Brandy Station Battlefield offers one of the largest cavalry battles of the Civil War. The Brandy Station Foundation and Civil Ware Preservation Trust preserved much of the battlefield, where you can conduct a self-guided tour that includes the Graffiti House museum and walls with writings and drawings by Civil War soldiers.
George Washington first surveyed Culpeper in 1759, and the site contains the Museum of Culpeper History. At Cedar Mountain Battlefield, visit the site of a five-hour battle that left 2,400 dead, wounded or missing. Next, Orange served as a railroad junction during the Civil War. The town offers a variety of architecture from the early 19th century through the early 20th century, when whole blocks of downtown were rebuilt after the 1908 fire.
Your next stop takes you to Montpelier, where James Madison, the fourth U.S. President, spent his life. His mansion sits on a 2,700-acre estate with farmlands, forests, formal gardens, 135 buildings and a steeplechase course added in the 20th century. The site also includes a National Natural Landmark old-growth forest.

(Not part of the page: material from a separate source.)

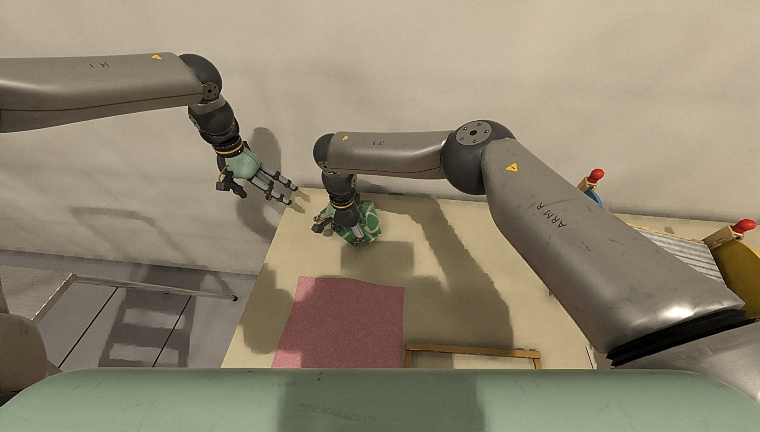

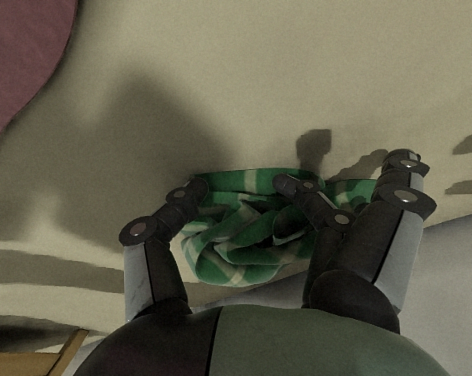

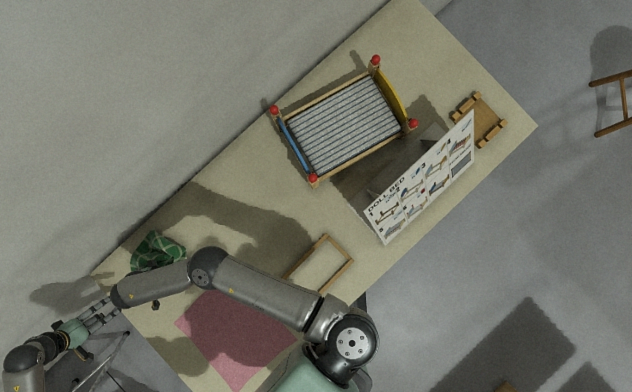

Barboursville Ruins, a mansion Thomas Jefferson designed for his friend James Barbour in 1822, is a brick Flemish-bond mansion with a hipped roof that originally stood two stories high over an English basement. A fire destroyed the home in 1884, but the ruins today are a beautiful testimony to the building’s architecture and design. Next stop at Ash Lawn-Highland, a historic mansion owned by President James Monroe and his wife from 1793 to 1826 and their official residence from 1799 to 1823. The 535-acre site includes a working farm and performing arts site.
Monticello may well be one of the highlights of this journey. Thomas Jefferson called this mansion home. The home sits on the summit of an 850-foot peak within the Southwest Mountains. Here you can tour the gardens and home of the principal author of the Declaration of Independence, the third president and founder of the University of Virginia. While Monticello is the highlight of Charlottesville, the town features a pedestrian Main Street and historic residential districts.